They’d argued just that morning because Alyssa had been stupid enough to tell her mother she had a bad feeling about that day. She’d learned long before then to keep most of herself, of what went on inside her, to herself. But that time, that time it had been so strong. She had broken her own rule not to talk to Mom about what she “knew/saw/envisioned”. Those had been terrifying words to her mother and any of them, or anything to do with them, usually resulted in a new doctor, in new meds. But Mom hadn’t listened, she never listened. She’d only yelled at her to stop being dramatic.
“Mom, please, please listen—”
“Just stop, Alyssa. I can’t take this anymore. Get in the damned car!”
Absently, Alyssa rubbed her inner wrists along the pocket’s edge, feeling the scars that still marked the skin from a stupid night when she’d been too close to that edge, that beckoning edge, which had pulled her closer and closer until her mother had found her in the shower and called nine-one-one. That had been the summer between her sophomore and junior year. That had resulted in her parents having one hellacious fight.
Stop!
She paused, blinked and looked around.
A dark feeling crept closer and closer, all but slithering around her ankles.
She stepped back.
Angry red spears danced around her. Was she really the only person who could see them?
What if she was wrong? What if she really wasn’t psychic?

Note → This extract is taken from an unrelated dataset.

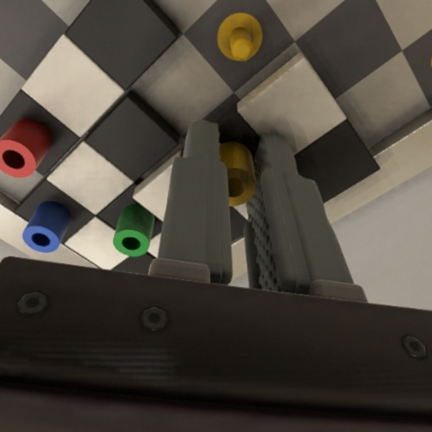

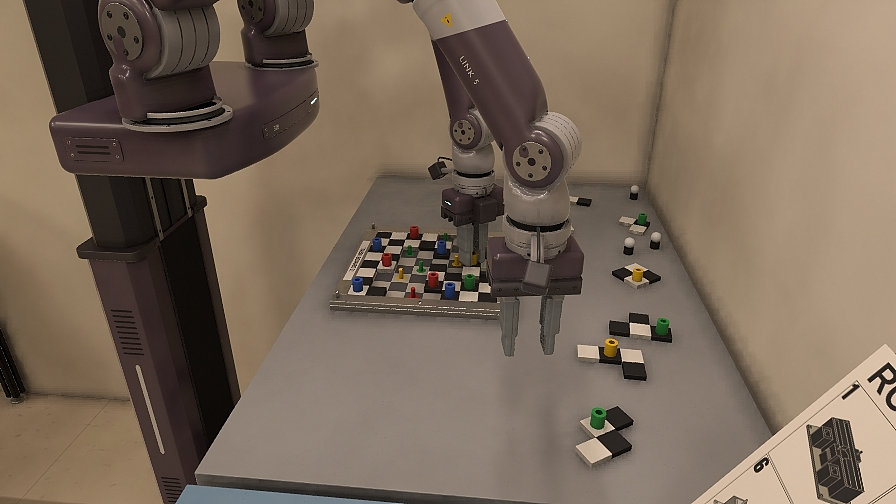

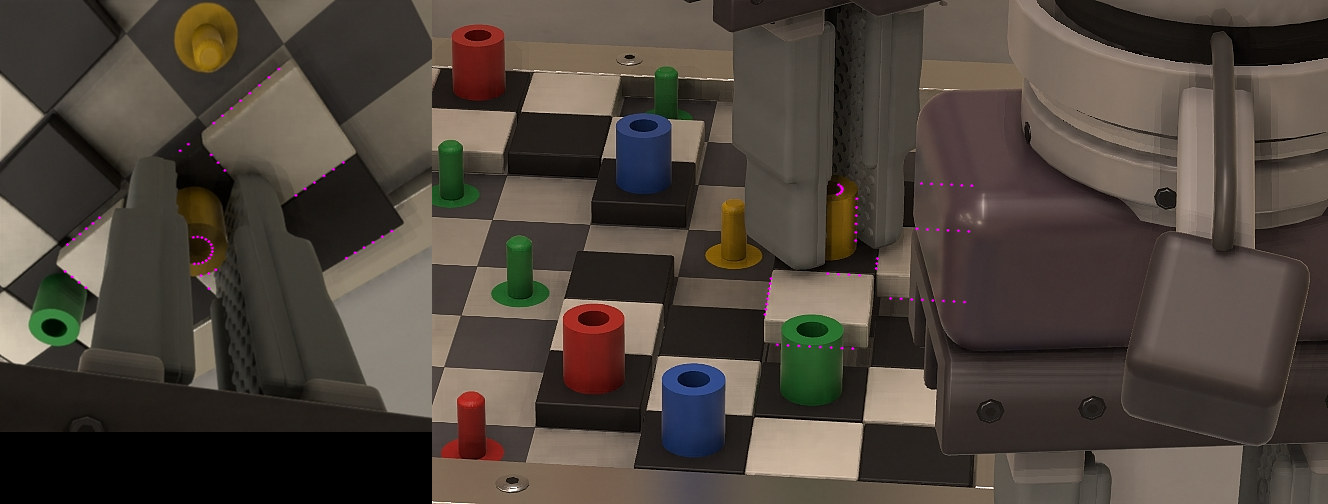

What if she was as crazy as her mother and the hordes of Midwestern doctors had always believed?
She wasn’t crazy. She wasn’t.
Belief in herself was important. She knew that, had heard that, time and again from many around here.
Belief in herself.
The darkness seemed to gather strength, to grow. To breathe. To gain power, gain color.
Red.
The bright red dimmed, swirled, but never went away. The daggers danced closer and closer to her. Almost aiming at her.
Or were they?
Calm down. Stay calm.
Her breathing slowed and chills danced wickedly on her skin.

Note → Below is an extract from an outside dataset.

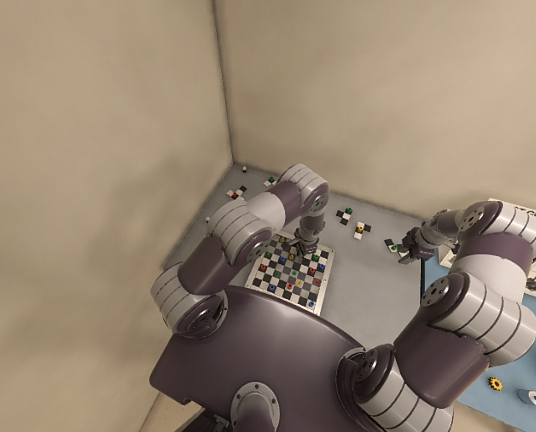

Where the hell was this coming from? Evil energy hissed through the air and she stumbled back a step into a group of laughing college coeds.
The red daggers at the edge of the dark essence morphed together, then shot away as if disjointed, needing something…
Or someone?
She rubbed her arms.
The thick air snaked and coiled, threatening.
Who was it? She glanced around, looking, searching…
He smiled as he watched her from the shadows. Where did she think she was going?
She could feel him.
Oh yes, she could feel him. He was sure of it. From here he could see her eyes, watchful, fearful. And he’d even shielded himself, hadn’t he? He thought he had. Perhaps his powers had waned more than he had thought. It wouldn’t be a surprise. Not a surprise at all, not with all the meds and sicknesses rushing through his body.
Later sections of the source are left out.